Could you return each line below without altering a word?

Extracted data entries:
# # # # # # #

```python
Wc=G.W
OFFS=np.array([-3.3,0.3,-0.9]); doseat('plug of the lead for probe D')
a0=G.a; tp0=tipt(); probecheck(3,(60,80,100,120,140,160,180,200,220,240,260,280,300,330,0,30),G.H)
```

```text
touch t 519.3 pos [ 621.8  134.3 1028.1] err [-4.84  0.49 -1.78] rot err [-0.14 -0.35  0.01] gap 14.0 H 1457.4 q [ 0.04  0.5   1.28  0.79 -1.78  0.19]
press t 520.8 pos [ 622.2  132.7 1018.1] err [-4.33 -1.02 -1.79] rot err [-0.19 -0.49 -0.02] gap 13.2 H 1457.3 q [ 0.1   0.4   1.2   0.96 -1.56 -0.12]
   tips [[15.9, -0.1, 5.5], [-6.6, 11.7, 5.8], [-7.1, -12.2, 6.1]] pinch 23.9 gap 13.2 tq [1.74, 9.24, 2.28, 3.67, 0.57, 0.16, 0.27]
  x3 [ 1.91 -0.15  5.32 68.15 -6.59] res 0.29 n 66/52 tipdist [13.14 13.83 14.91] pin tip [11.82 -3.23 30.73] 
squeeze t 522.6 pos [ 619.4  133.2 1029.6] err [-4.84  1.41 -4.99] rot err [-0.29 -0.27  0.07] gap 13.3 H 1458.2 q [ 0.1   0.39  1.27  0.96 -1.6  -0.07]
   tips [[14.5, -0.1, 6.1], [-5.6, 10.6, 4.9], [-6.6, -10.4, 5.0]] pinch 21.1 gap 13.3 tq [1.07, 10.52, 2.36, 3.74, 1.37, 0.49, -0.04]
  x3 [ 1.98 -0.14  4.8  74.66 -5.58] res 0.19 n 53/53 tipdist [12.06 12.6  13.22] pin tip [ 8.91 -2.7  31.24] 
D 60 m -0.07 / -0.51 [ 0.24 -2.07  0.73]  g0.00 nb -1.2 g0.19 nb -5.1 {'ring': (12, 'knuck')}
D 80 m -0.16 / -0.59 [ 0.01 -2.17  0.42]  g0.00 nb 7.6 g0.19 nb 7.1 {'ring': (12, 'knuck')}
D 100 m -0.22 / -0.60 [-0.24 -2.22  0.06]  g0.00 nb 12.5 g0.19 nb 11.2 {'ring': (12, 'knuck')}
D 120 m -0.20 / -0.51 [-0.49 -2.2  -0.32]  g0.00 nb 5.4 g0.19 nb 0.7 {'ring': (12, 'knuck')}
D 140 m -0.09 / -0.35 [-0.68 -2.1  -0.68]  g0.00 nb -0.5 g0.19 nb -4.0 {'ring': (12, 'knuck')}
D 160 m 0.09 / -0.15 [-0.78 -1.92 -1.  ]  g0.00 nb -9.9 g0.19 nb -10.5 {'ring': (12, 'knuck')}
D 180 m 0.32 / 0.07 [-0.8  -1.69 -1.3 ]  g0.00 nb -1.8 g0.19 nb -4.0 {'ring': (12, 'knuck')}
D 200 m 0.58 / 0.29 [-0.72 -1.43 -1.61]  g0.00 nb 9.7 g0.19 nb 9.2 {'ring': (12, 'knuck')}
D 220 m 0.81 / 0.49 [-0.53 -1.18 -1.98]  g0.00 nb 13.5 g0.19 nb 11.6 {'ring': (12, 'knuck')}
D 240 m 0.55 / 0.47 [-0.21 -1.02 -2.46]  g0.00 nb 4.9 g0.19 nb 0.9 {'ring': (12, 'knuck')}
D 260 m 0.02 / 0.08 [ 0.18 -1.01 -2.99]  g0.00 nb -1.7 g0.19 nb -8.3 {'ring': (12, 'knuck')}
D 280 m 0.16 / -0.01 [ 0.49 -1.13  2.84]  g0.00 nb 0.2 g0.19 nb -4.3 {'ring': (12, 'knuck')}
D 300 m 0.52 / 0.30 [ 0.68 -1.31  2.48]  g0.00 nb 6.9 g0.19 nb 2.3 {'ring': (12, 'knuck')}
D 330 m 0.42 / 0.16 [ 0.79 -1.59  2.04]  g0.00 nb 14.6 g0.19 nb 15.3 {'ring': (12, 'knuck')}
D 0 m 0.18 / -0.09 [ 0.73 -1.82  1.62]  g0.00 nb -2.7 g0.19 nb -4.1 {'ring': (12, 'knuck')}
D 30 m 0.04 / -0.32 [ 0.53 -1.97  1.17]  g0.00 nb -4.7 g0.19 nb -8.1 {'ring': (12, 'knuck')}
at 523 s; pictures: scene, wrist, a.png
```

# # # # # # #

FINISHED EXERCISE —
```python
Wc=G.W
OFFS=np.array([-3.3,0.3,-0.9]); doseat('plug of the lead for probe D')
a0=G.a; tp0=tipt(); probecheck(3,(60,80,100,120,140,160,180,200,220,240,260,280,300,330,0,30),G.H)
```

```text
touch t 519.3 pos [ 621.8  134.3 1028.1] err [-4.84  0.49 -1.78] rot err [-0.14 -0.35  0.01] gap 14.0 H 1457.4 q [ 0.04  0.5   1.28  0.79 -1.78  0.19]
press t 520.8 pos [ 622.2  132.7 1018.1] err [-4.33 -1.02 -1.79] rot err [-0.19 -0.49 -0.02] gap 13.2 H 1457.3 q [ 0.1   0.4   1.2   0.96 -1.56 -0.12]
   tips [[15.9, -0.1, 5.5], [-6.6, 11.7, 5.8], [-7.1, -12.2, 6.1]] pinch 23.9 gap 13.2 tq [1.74, 9.24, 2.28, 3.67, 0.57, 0.16, 0.27]
  x3 [ 1.91 -0.15  5.32 68.15 -6.59] res 0.29 n 66/52 tipdist [13.14 13.83 14.91] pin tip [11.82 -3.23 30.73] 
squeeze t 522.6 pos [ 619.4  133.2 1029.6] err [-4.84  1.41 -4.99] rot err [-0.29 -0.27  0.07] gap 13.3 H 1458.2 q [ 0.1   0.39  1.27  0.96 -1.6  -0.07]
   tips [[14.5, -0.1, 6.1], [-5.6, 10.6, 4.9], [-6.6, -10.4, 5.0]] pinch 21.1 gap 13.3 tq [1.07, 10.52, 2.36, 3.74, 1.37, 0.49, -0.04]
  x3 [ 1.98 -0.14  4.8  74.66 -5.58] res 0.19 n 53/53 tipdist [12.06 12.6  13.22] pin tip [ 8.91 -2.7  31.24] 
D 60 m -0.07 / -0.51 [ 0.24 -2.07  0.73]  g0.00 nb -1.2 g0.19 nb -5.1 {'ring': (12, 'knuck')}
D 80 m -0.16 / -0.59 [ 0.01 -2.17  0.42]  g0.00 nb 7.6 g0.19 nb 7.1 {'ring': (12, 'knuck')}
D 100 m -0.22 / -0.60 [-0.24 -2.22  0.06]  g0.00 nb 12.5 g0.19 nb 11.2 {'ring': (12, 'knuck')}
D 120 m -0.20 / -0.51 [-0.49 -2.2  -0.32]  g0.00 nb 5.4 g0.19 nb 0.7 {'ring': (12, 'knuck')}
D 140 m -0.09 / -0.35 [-0.68 -2.1  -0.68]  g0.00 nb -0.5 g0.19 nb -4.0 {'ring': (12, 'knuck')}
D 160 m 0.09 / -0.15 [-0.78 -1.92 -1.  ]  g0.00 nb -9.9 g0.19 nb -10.5 {'ring': (12, 'knuck')}
D 180 m 0.32 / 0.07 [-0.8  -1.69 -1.3 ]  g0.00 nb -1.8 g0.19 nb -4.0 {'ring': (12, 'knuck')}
D 200 m 0.58 / 0.29 [-0.72 -1.43 -1.61]  g0.00 nb 9.7 g0.19 nb 9.2 {'ring': (12, 'knuck')}
D 220 m 0.81 / 0.49 [-0.53 -1.18 -1.98]  g0.00 nb 13.5 g0.19 nb 11.6 {'ring': (12, 'knuck')}
D 240 m 0.55 / 0.47 [-0.21 -1.02 -2.46]  g0.00 nb 4.9 g0.19 nb 0.9 {'ring': (12, 'knuck')}
D 260 m 0.02 / 0.08 [ 0.18 -1.01 -2.99]  g0.00 nb -1.7 g0.19 nb -8.3 {'ring': (12, 'knuck')}
D 280 m 0.16 / -0.01 [ 0.49 -1.13  2.84]  g0.00 nb 0.2 g0.19 nb -4.3 {'ring': (12, 'knuck')}
D 300 m 0.52 / 0.30 [ 0.68 -1.31  2.48]  g0.00 nb 6.9 g0.19 nb 2.3 {'ring': (12, 'knuck')}
D 330 m 0.42 / 0.16 [ 0.79 -1.59  2.04]  g0.00 nb 14.6 g0.19 nb 15.3 {'ring': (12, 'knuck')}
D 0 m 0.18 / -0.09 [ 0.73 -1.82  1.62]  g0.00 nb -2.7 g0.19 nb -4.1 {'ring': (12, 'knuck')}
D 30 m 0.04 / -0.32 [ 0.53 -1.97  1.17]  g0.00 nb -4.7 g0.19 nb -8.1 {'ring': (12, 'knuck')}
at 523 s; pictures: scene, wrist, a.png
```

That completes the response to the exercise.